Vuelve la filosofía. Sin haberse ausentado por completo de la enseñanza media, se había visto obligada a situarse en un segundo plano en los contenidos que estudian nuestros actuales bachilleres. Pronto volverán a tener con ella un trato algo más extenso (menor, no obstante, que en la situación anterior a la LOGSE) y obligatorio. Quizá debamos alegrarnos.Sobre todo porque encierra la filosofía una capacidad muy peculiar y deseable y necesaria en los tiempos juveniles que corren. Ese poder suyo se cifra en el hecho de que puede ponernos tristes.

Fue Gilles Deleuze quien recuperó modernamente esta antigua intuición, al asegurar, en respuesta agresiva y hermosa, que "la filosofía sirve para entristecer", pues socava las convicciones allí donde la estupidez se ha aliado con ellas, además de denunciar de un modo voluntariamente hiriente las bajezas morales e intelectuales que tan a menudo nos adornan. La consecuencia es que la filosofía nos hace perder el cómodo contento, el anquilosamiento de nuestras pequeñas felicidades, para abrir las puertas a una melancolía intelectual que habrá de darnos más vida.
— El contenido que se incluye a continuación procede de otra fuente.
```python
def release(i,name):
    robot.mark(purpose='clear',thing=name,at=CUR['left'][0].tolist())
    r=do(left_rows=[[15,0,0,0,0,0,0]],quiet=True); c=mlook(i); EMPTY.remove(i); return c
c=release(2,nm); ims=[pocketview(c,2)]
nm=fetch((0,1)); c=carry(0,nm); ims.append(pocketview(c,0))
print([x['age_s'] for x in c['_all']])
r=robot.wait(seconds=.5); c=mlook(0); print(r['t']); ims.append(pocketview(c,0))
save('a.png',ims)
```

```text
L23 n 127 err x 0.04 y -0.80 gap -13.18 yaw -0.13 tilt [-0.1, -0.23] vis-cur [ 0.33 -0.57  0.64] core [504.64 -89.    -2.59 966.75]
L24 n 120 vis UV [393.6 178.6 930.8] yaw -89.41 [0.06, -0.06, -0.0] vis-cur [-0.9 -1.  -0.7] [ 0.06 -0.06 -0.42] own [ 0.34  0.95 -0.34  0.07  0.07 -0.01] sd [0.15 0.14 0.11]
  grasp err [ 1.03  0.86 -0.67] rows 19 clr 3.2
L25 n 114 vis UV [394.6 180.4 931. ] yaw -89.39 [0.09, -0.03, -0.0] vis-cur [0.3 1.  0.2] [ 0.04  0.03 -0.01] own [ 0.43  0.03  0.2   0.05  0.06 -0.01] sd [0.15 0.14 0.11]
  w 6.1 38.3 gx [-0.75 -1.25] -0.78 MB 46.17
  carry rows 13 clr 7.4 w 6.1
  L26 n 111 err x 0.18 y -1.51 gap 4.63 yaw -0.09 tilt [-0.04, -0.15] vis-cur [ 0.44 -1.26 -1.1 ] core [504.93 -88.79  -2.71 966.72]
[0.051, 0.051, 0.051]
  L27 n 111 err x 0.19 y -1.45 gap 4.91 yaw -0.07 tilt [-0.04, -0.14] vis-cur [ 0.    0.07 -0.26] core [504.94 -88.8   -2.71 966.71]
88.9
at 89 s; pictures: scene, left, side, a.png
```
Obviamente, quien suponga que el mero hecho de estudiar filosofía va a traer consigo, y necesariamente, tan atractivos efectos, pecará de ingenuidad, esa forma perversa del buen ánimo. Aquí es preciso aplicar un principio formulado por Leopardi: la excelencia de la filosofía reside en el hecho de que nos desengaña de la filosofía. Pongámonos un poco complicados, pues, y situémonos en la paradoja correcta: el simple acercamiento a las ideas filosóficas que se les proporciona a nuestros adolescentes no tendrá efectos milagrosos, desde luego, pero al menos sabemos que la falta de contacto con tales ideas contribuye a su empobrecimiento cultural y psicológico, un empobrecimiento que adopta en general -¿acaso sorprendentemente?- la forma de una alegría inane.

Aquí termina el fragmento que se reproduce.